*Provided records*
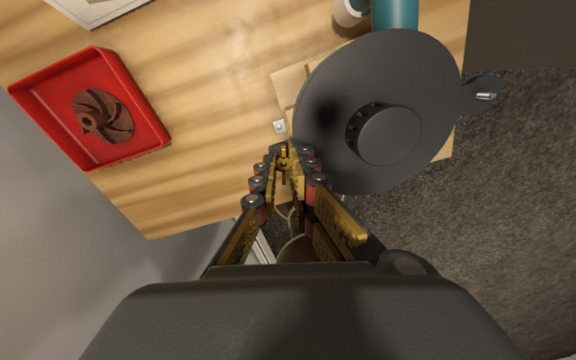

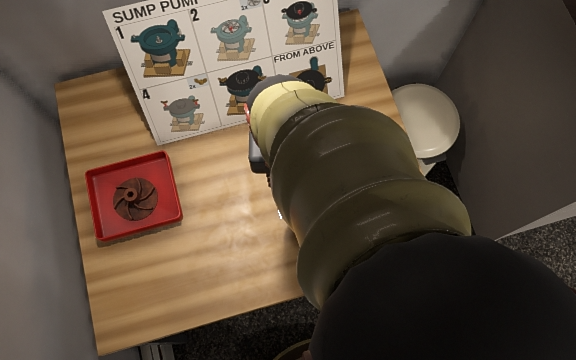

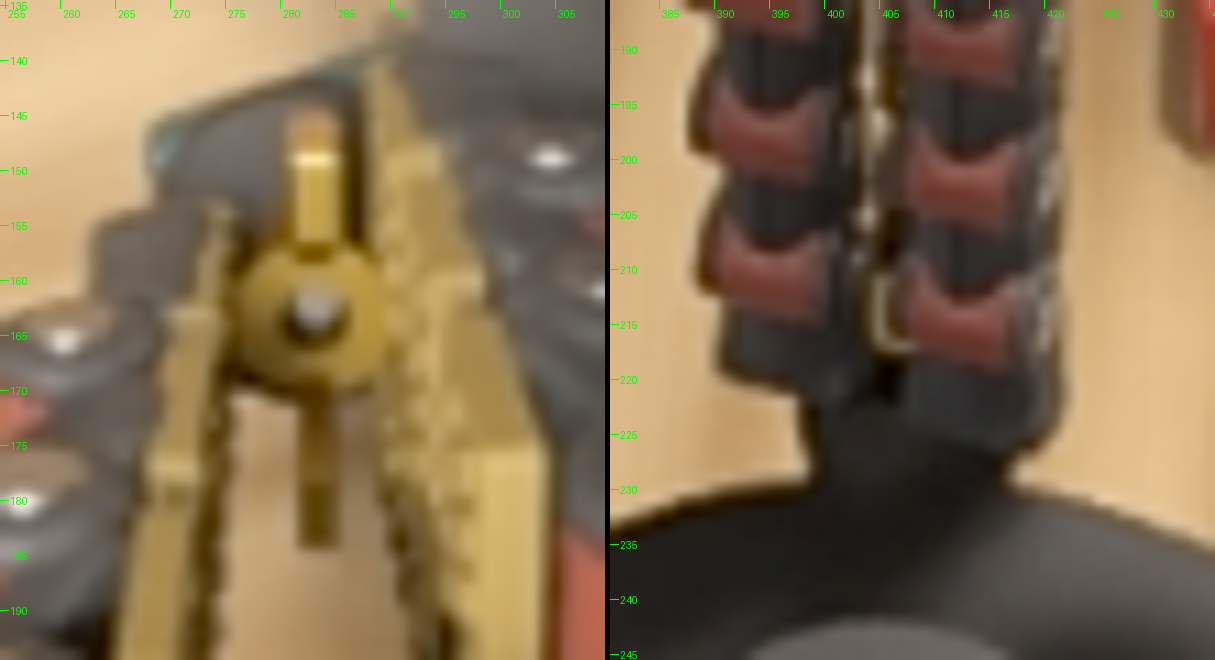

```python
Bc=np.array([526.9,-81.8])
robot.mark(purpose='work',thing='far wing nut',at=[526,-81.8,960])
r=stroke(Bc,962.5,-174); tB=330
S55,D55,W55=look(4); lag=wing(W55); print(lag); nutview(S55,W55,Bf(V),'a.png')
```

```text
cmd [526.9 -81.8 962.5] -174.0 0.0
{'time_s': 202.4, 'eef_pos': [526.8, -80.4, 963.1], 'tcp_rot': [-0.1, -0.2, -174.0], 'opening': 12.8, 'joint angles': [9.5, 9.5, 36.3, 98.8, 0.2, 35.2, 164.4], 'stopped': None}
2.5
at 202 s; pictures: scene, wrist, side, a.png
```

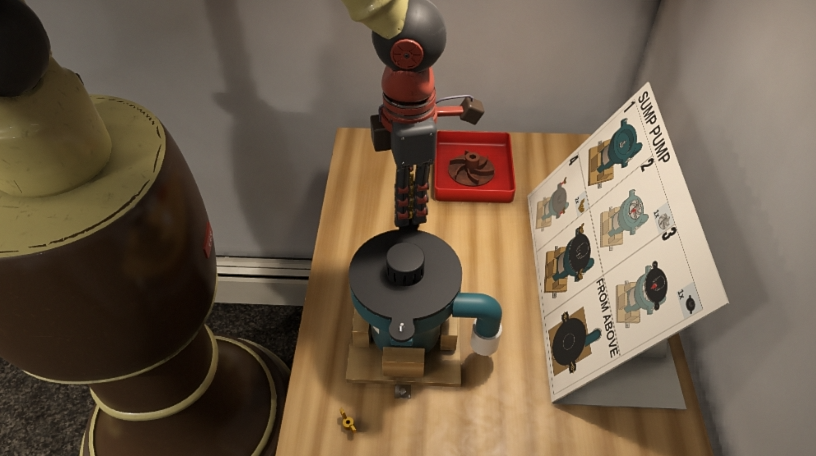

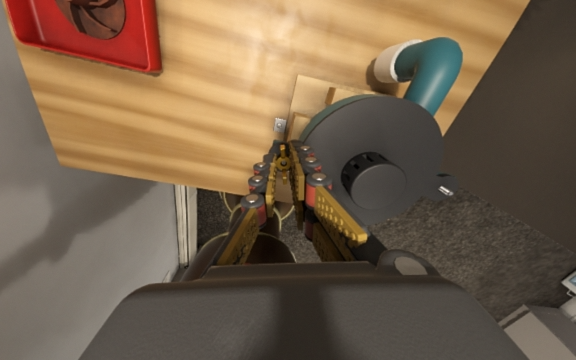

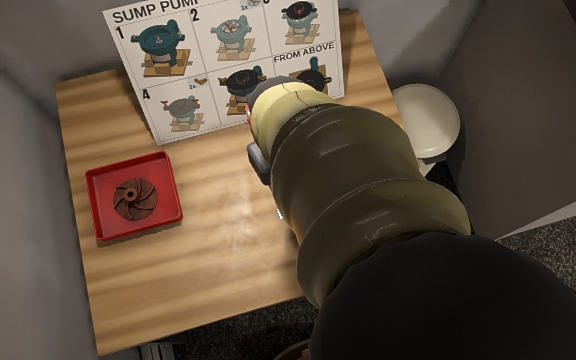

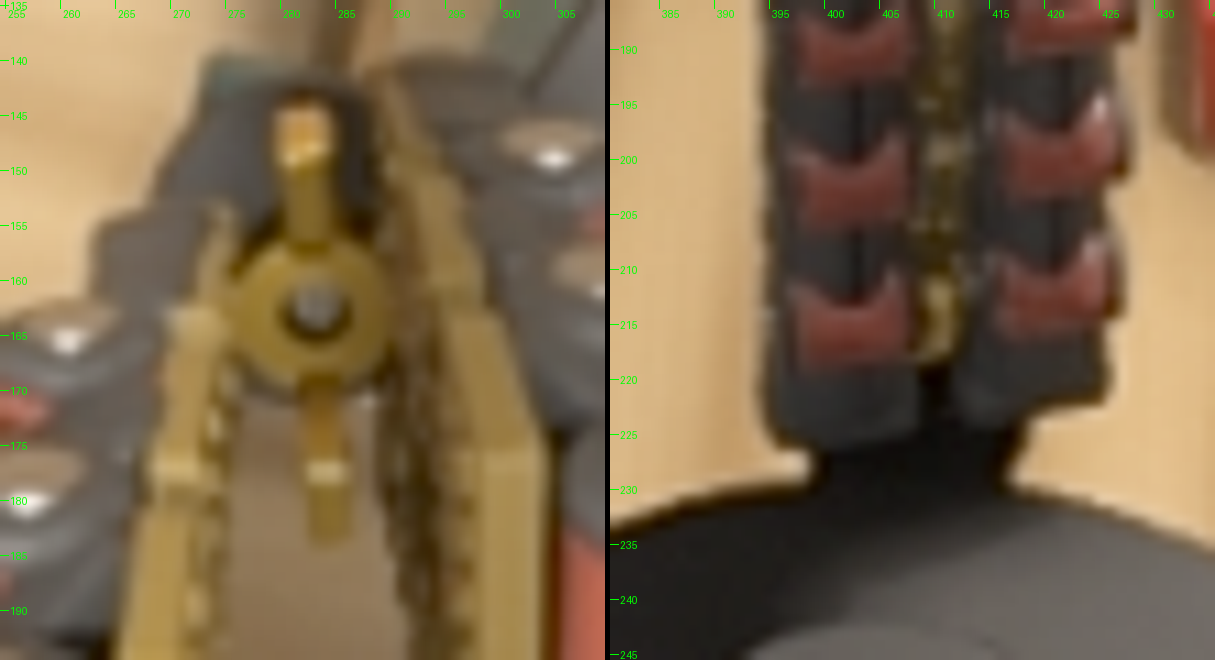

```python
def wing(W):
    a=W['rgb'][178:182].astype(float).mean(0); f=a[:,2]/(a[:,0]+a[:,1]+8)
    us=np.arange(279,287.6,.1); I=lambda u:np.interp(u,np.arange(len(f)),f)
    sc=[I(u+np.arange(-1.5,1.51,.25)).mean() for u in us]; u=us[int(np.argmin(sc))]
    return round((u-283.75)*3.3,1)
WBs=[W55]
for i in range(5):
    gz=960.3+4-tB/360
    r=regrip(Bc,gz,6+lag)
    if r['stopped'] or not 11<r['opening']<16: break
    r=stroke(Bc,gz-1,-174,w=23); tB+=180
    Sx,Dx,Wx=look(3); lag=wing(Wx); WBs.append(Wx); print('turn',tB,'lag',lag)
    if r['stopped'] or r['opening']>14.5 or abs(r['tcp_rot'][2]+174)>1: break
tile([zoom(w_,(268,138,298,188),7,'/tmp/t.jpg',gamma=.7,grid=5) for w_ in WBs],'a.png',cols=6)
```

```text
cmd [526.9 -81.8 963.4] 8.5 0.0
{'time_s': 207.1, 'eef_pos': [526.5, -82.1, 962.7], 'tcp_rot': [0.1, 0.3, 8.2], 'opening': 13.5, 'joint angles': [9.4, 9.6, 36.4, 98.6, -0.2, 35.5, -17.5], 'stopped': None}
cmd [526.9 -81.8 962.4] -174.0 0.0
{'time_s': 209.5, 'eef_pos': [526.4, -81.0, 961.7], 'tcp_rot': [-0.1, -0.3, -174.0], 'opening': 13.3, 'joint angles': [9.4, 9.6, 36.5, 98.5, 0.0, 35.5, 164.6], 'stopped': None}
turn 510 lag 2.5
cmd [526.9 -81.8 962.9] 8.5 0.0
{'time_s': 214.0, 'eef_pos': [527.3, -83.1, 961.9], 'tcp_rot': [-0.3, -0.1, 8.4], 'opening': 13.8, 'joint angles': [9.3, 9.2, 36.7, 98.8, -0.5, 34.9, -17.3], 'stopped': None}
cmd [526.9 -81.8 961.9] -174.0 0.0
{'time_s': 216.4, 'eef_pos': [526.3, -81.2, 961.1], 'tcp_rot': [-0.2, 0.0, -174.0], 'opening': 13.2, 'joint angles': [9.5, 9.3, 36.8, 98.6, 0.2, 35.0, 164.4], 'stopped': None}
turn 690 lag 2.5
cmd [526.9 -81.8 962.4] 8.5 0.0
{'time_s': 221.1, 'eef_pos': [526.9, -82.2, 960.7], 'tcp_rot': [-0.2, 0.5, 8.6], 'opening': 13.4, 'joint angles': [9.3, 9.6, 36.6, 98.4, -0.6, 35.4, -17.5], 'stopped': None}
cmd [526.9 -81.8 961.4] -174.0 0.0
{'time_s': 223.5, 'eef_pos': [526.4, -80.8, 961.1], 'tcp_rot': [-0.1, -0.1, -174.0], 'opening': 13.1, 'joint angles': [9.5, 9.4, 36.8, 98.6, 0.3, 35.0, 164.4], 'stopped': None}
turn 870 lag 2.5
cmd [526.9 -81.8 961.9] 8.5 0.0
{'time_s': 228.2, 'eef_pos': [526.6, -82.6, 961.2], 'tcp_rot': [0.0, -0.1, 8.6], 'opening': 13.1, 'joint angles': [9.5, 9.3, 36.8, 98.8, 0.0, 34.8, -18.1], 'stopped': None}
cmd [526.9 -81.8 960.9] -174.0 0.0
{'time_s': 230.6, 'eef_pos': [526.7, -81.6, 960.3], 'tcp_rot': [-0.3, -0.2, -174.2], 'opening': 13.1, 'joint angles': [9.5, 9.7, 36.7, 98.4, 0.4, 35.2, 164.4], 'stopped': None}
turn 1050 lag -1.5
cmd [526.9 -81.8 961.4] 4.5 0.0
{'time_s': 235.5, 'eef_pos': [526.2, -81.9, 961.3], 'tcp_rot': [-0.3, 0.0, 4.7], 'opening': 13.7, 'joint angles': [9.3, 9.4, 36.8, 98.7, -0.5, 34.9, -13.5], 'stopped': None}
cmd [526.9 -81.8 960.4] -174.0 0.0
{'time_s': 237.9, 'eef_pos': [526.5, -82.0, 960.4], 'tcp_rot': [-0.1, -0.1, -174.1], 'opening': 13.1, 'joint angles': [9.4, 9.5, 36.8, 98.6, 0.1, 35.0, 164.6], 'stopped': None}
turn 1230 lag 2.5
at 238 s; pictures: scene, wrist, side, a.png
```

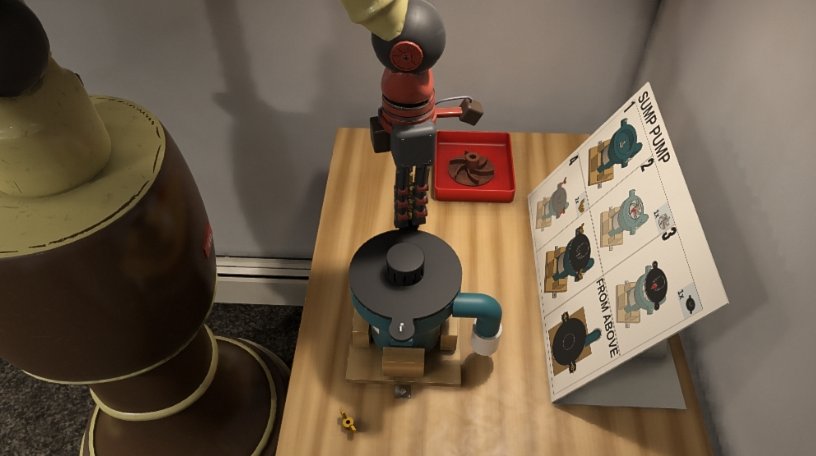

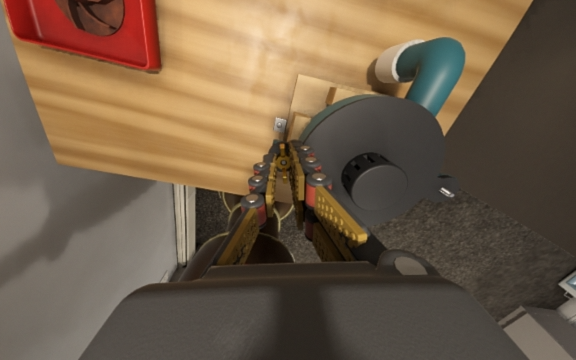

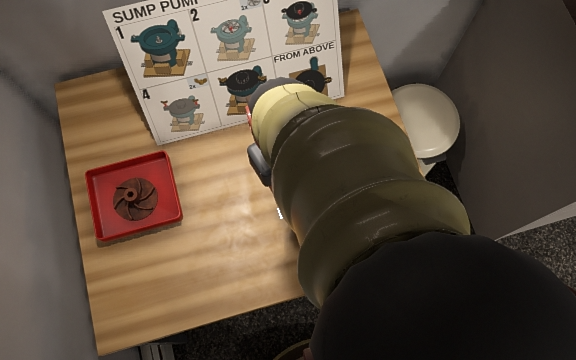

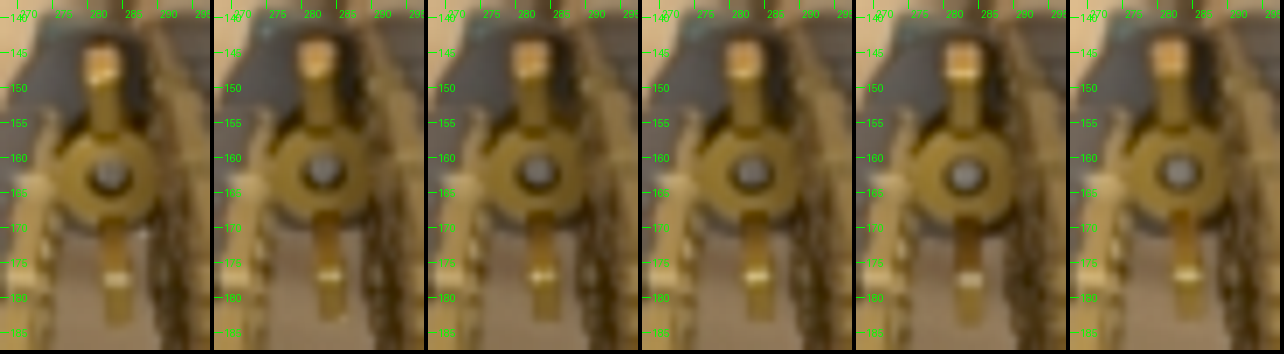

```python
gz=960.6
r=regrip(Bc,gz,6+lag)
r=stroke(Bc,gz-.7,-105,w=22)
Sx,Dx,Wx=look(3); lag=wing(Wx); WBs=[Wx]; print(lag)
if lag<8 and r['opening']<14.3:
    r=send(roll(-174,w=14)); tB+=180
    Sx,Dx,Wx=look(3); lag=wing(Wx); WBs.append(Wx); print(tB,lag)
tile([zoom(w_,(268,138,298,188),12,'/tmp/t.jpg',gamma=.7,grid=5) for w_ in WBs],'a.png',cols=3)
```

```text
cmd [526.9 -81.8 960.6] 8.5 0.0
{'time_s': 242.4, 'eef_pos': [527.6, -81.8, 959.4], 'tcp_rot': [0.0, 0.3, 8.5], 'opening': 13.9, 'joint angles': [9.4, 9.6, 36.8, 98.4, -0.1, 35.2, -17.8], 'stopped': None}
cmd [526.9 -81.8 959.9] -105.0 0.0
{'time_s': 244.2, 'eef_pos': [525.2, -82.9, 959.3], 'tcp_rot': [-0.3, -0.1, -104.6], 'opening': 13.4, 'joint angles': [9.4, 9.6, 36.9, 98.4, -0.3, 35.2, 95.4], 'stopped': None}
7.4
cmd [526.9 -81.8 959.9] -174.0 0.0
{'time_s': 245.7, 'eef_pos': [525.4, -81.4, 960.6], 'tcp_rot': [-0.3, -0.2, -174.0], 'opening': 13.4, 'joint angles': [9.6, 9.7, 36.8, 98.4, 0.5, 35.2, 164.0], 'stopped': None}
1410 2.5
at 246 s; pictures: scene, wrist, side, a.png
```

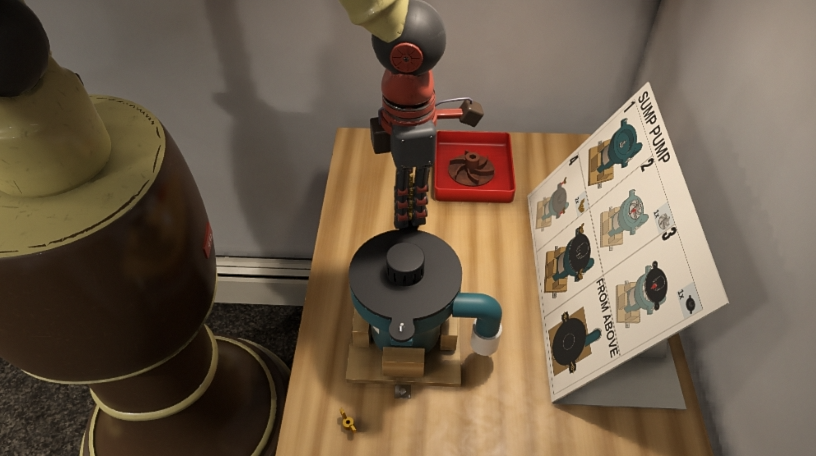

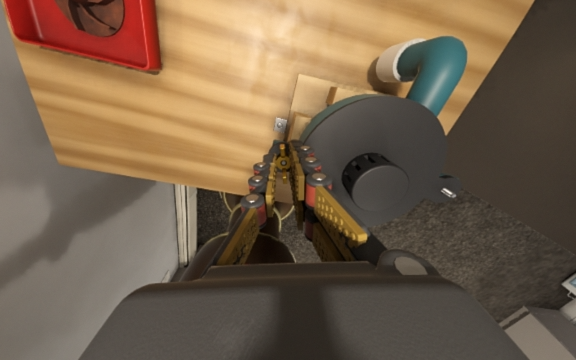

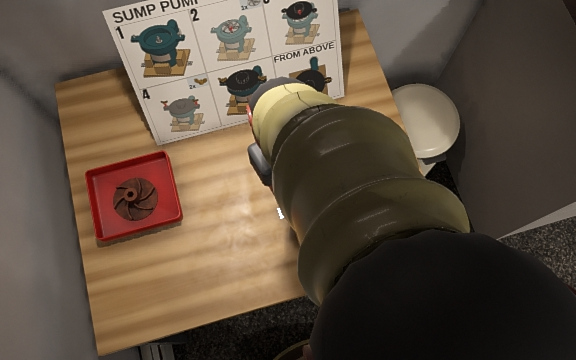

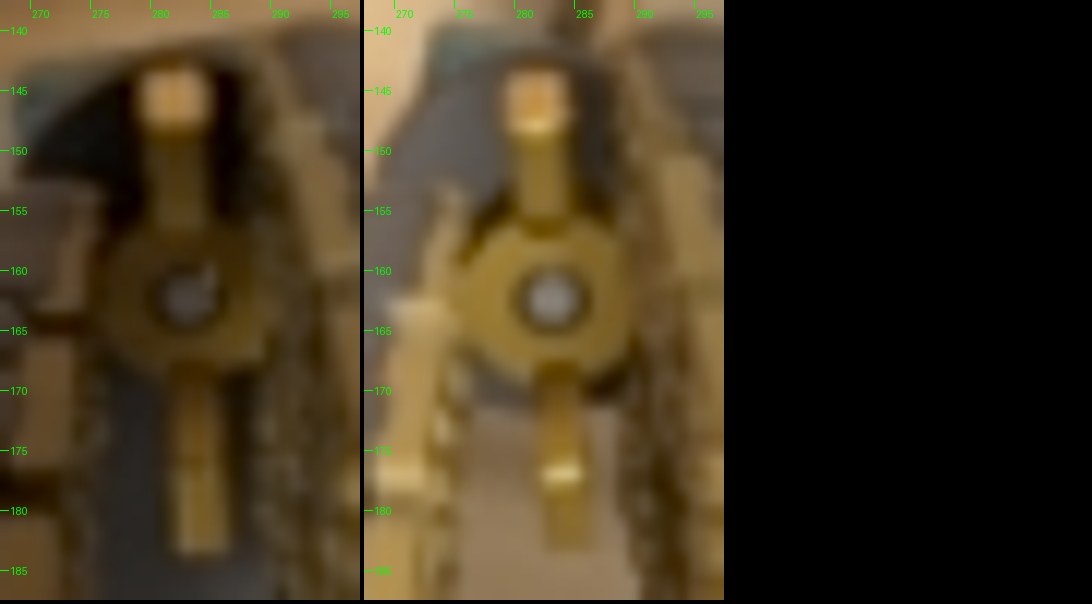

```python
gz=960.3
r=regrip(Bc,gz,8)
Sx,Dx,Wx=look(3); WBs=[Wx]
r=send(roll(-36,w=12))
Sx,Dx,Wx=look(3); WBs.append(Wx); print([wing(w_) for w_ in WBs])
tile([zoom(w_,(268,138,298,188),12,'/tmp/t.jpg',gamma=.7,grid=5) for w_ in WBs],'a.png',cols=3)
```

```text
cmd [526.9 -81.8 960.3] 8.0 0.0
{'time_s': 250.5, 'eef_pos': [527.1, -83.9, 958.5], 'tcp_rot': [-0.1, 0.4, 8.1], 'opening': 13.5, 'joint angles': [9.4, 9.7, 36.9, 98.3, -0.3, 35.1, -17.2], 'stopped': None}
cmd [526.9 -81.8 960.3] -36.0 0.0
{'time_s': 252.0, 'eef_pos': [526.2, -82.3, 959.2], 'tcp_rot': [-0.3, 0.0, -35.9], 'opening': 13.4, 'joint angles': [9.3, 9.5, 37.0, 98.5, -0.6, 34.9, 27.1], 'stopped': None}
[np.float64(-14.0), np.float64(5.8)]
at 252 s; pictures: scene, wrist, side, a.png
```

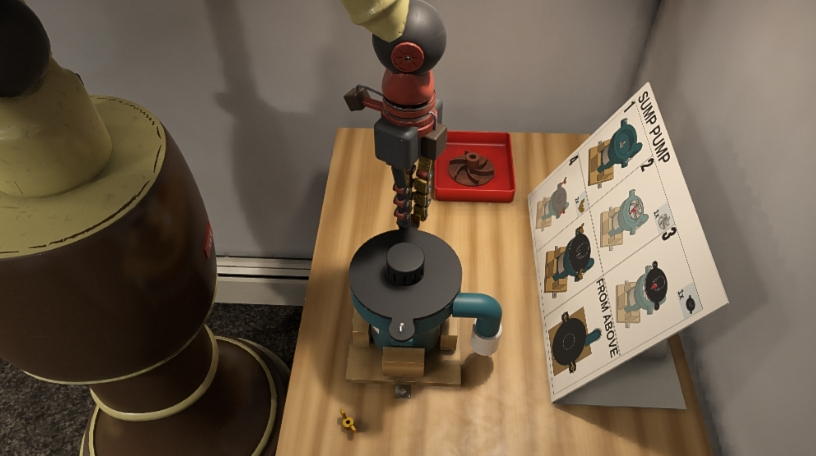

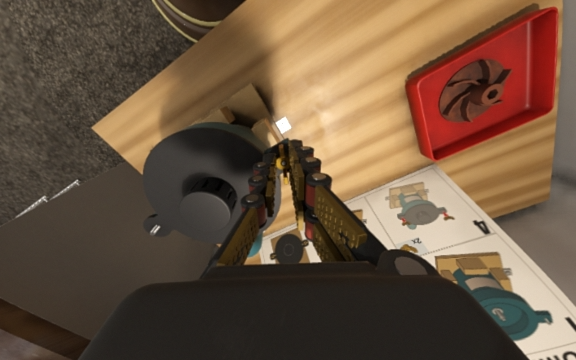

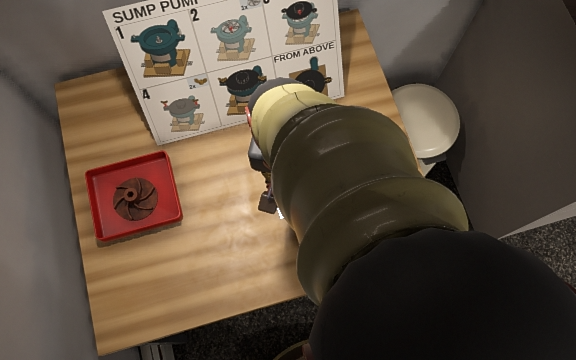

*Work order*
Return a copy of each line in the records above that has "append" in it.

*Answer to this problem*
    Sx,Dx,Wx=look(3); lag=wing(Wx); WBs.append(Wx); print('turn',tB,'lag',lag)
    Sx,Dx,Wx=look(3); lag=wing(Wx); WBs.append(Wx); print(tB,lag)
Sx,Dx,Wx=look(3); WBs.append(Wx); print([wing(w_) for w_ in WBs])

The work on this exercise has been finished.